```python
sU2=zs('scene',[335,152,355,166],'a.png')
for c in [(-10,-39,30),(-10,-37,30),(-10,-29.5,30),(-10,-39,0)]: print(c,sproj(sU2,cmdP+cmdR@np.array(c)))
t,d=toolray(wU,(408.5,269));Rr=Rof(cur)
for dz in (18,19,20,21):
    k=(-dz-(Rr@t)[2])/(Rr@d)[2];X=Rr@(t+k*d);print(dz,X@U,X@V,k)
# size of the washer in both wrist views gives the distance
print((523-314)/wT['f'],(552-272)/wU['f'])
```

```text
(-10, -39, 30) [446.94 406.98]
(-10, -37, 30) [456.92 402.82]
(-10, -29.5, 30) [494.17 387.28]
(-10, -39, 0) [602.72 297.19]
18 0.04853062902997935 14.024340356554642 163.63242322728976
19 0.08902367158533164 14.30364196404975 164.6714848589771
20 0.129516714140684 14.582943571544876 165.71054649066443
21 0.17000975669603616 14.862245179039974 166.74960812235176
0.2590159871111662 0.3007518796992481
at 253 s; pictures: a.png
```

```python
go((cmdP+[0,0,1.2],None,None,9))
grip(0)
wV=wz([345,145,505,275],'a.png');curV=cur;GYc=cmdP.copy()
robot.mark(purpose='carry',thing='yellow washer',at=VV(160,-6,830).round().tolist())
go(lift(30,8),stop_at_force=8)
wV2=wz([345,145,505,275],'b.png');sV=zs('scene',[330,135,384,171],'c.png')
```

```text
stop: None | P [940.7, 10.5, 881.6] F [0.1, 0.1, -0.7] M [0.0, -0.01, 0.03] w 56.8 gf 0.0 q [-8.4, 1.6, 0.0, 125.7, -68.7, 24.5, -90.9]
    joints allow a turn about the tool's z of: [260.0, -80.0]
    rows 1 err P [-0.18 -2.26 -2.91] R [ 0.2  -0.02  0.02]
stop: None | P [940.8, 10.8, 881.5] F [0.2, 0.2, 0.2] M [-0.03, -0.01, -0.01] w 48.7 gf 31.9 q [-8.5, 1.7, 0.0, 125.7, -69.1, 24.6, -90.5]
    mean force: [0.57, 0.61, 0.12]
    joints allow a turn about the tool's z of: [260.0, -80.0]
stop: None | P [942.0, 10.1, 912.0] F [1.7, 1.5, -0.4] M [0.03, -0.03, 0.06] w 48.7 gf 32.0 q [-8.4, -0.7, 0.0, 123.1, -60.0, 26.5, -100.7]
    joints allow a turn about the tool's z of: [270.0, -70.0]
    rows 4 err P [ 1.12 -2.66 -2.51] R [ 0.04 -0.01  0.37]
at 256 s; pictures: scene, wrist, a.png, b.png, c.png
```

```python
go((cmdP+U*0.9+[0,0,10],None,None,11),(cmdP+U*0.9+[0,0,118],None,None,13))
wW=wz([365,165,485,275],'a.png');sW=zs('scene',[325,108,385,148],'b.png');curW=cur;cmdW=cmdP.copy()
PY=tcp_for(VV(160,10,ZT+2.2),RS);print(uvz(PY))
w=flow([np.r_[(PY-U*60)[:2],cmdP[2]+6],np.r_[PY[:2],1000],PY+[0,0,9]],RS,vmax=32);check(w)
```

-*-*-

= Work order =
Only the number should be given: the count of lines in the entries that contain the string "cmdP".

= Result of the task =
6